As far as approaches go, the two basic approaches are to either expand your polygon, or expand your list of candidate cells. If you don't care about false positives, your approach should work, but I think in some cases it could pull in cells that do not strictly intersect the polygon (especially as there are different approaches to buffering). Another option is cell-based:

  • Polyfill the shape. Call the output polyfillSet
  • Trace all edges of the shape by sampling each line segment and finding the cells for each sample point. Call the output edgeSet.
  • Add the immediate neighbors of all cells in edgeSet to edgeSet, using kRing(cell, 1)
  • Test all cells in edgeSet, including neighbors, for intersection with the original polygon (usually leveraging a 3rd-party geometry library). Add those cells that intersect to polyfillSet.

One nice thing about this approach is that you can adjust the inclusion criteria according to your use case, e.g. to include all cells with > 50% area in the polygon.

nrabinowitz avatar May 25 '22 21:05 nrabinowitz

@nrabinowitz The algorithm you describe won't work if the original polygon has regions that are too small/narrow to contain any cell centroids.

warnes avatar Jul 20 '23 16:07 warnes

@nrabinowitz The algorithm you describe won't work if the original polygon has regions that are too small/narrow to contain any cell centroids.

I don't think that's true?
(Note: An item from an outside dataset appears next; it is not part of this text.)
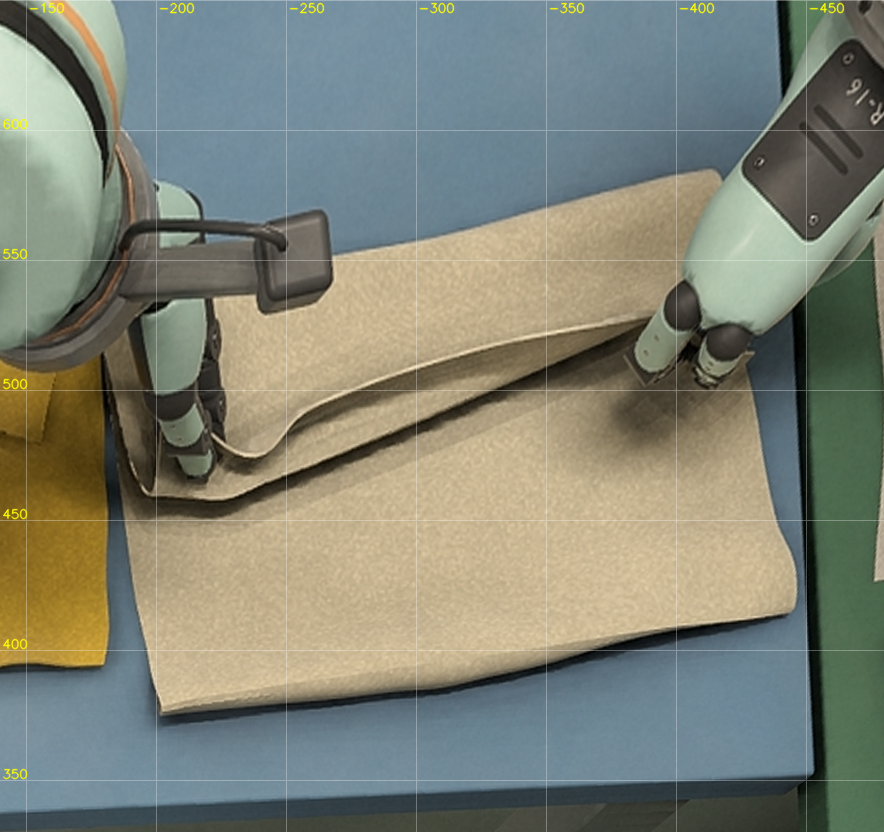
Tracing the edges by sampling ensures that you have cells in every region of the polygon, assuming your sampling is frequent enough.

nrabinowitz avatar Jul 21 '23 19:07 nrabinowitz

Sorry @nrabinowitz, I misread your algorithm. I had assumed you traced the edges of polyfillSet rather than tracing the edges of shape.
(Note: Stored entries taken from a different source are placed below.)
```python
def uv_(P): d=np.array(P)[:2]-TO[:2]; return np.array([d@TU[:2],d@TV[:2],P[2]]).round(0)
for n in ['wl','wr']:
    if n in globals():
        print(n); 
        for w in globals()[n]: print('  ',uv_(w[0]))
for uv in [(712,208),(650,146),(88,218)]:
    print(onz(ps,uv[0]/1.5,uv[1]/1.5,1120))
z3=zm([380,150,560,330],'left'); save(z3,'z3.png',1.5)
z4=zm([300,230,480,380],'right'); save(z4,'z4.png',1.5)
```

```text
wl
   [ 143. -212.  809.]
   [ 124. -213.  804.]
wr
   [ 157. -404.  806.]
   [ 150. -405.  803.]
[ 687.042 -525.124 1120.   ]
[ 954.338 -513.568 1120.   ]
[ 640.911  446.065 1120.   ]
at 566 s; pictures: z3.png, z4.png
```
warnes avatar Jul 21 '23 19:07 warnes

I suppose it would take some experimentation to determine how fine to sample the points...

warnes avatar Jul 21 '23 19:07 warnes

I suppose it would take some experimentation to determine how fine to sample the points...

Generally I've used the edge length at res. We provide a function to return the average edge length, but as edge length varies across the globe it's somewhat better to take one or more cells at polygons, use originToDirectedEdges to get the edges of these cells, use edgeLength to find the lengths of these edges, then take the smallest length as your sample distance.